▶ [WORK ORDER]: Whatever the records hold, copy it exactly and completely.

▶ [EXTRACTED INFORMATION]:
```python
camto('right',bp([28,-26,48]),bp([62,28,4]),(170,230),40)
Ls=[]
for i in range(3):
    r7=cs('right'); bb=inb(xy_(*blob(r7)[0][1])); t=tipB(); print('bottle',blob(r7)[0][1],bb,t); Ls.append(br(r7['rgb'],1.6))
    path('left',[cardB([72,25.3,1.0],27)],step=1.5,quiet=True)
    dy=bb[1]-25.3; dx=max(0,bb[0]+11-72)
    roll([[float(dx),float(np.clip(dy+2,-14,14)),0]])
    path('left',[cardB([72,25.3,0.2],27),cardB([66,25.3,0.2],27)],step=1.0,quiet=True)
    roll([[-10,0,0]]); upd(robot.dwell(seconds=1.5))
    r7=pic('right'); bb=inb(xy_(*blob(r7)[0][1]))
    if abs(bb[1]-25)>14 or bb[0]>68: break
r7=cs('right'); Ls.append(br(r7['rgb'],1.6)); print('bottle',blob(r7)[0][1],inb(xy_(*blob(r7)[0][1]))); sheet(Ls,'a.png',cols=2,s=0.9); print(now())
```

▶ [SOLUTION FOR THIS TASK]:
```python
camto('right',bp([28,-26,48]),bp([62,28,4]),(170,230),40)
Ls=[]
for i in range(3):
    r7=cs('right'); bb=inb(xy_(*blob(r7)[0][1])); t=tipB(); print('bottle',blob(r7)[0][1],bb,t); Ls.append(br(r7['rgb'],1.6))
    path('left',[cardB([72,25.3,1.0],27)],step=1.5,quiet=True)
    dy=bb[1]-25.3; dx=max(0,bb[0]+11-72)
    roll([[float(dx),float(np.clip(dy+2,-14,14)),0]])
    path('left',[cardB([72,25.3,0.2],27),cardB([66,25.3,0.2],27)],step=1.0,quiet=True)
    roll([[-10,0,0]]); upd(robot.dwell(seconds=1.5))
    r7=pic('right'); bb=inb(xy_(*blob(r7)[0][1]))
    if abs(bb[1]-25)>14 or bb[0]>68: break
r7=cs('right'); Ls.append(br(r7['rgb'],1.6)); print('bottle',blob(r7)[0][1],inb(xy_(*blob(r7)[0][1]))); sheet(Ls,'a.png',cols=2,s=0.9); print(now())
```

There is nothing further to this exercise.